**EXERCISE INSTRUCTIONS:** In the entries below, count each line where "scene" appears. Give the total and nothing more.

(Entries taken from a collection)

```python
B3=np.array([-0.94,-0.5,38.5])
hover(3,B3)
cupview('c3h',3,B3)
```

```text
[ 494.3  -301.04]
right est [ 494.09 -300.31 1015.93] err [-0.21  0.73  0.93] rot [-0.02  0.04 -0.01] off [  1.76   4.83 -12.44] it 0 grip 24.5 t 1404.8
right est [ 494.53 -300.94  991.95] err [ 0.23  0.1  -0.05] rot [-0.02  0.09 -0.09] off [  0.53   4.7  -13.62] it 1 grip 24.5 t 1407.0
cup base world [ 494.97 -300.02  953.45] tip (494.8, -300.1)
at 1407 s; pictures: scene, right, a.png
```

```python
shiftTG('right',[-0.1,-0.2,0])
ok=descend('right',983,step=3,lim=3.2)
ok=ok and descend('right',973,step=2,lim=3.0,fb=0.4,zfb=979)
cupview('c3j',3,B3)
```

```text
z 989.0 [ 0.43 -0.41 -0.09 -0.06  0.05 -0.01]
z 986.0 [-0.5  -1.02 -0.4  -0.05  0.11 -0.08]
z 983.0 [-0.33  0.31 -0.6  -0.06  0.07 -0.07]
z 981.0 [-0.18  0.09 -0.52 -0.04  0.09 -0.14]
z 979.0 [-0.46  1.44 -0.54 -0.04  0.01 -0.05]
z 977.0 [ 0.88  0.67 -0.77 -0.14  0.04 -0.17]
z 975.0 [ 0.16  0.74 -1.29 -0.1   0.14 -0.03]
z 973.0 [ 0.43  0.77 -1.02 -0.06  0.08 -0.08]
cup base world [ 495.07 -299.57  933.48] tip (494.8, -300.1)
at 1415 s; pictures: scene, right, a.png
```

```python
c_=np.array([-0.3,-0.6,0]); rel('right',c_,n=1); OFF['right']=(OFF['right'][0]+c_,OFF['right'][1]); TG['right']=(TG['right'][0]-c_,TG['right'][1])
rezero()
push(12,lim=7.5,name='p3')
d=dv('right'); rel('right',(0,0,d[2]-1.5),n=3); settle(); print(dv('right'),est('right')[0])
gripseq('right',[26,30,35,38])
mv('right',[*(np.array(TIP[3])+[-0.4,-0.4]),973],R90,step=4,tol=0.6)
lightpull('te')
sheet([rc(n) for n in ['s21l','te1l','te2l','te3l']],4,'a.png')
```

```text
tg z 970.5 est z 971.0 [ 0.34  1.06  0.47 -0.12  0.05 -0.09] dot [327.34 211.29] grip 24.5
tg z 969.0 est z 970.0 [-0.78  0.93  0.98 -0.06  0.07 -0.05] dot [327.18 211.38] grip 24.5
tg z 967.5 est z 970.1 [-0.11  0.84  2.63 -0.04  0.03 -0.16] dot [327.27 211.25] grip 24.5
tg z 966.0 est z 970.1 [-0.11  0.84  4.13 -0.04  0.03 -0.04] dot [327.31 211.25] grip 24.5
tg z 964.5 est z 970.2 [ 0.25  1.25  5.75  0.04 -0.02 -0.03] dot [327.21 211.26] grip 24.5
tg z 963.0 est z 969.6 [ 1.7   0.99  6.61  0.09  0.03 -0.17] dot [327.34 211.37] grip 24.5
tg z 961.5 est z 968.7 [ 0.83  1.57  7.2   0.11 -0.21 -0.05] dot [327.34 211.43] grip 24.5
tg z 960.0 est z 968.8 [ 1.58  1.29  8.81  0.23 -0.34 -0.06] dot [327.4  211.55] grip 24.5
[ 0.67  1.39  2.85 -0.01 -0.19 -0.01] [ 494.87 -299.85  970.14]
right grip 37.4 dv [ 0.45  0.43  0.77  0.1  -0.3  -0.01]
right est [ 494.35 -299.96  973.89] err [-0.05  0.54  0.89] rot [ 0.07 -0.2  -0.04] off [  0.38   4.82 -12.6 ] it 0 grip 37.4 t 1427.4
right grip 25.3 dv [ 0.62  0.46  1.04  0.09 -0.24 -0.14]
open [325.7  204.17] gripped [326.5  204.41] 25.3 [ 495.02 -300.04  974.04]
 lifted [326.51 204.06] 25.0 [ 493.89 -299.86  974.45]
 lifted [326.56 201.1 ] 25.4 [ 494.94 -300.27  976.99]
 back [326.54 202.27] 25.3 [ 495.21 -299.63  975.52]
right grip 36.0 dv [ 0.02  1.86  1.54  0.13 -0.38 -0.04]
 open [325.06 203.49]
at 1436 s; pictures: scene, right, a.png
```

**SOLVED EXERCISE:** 3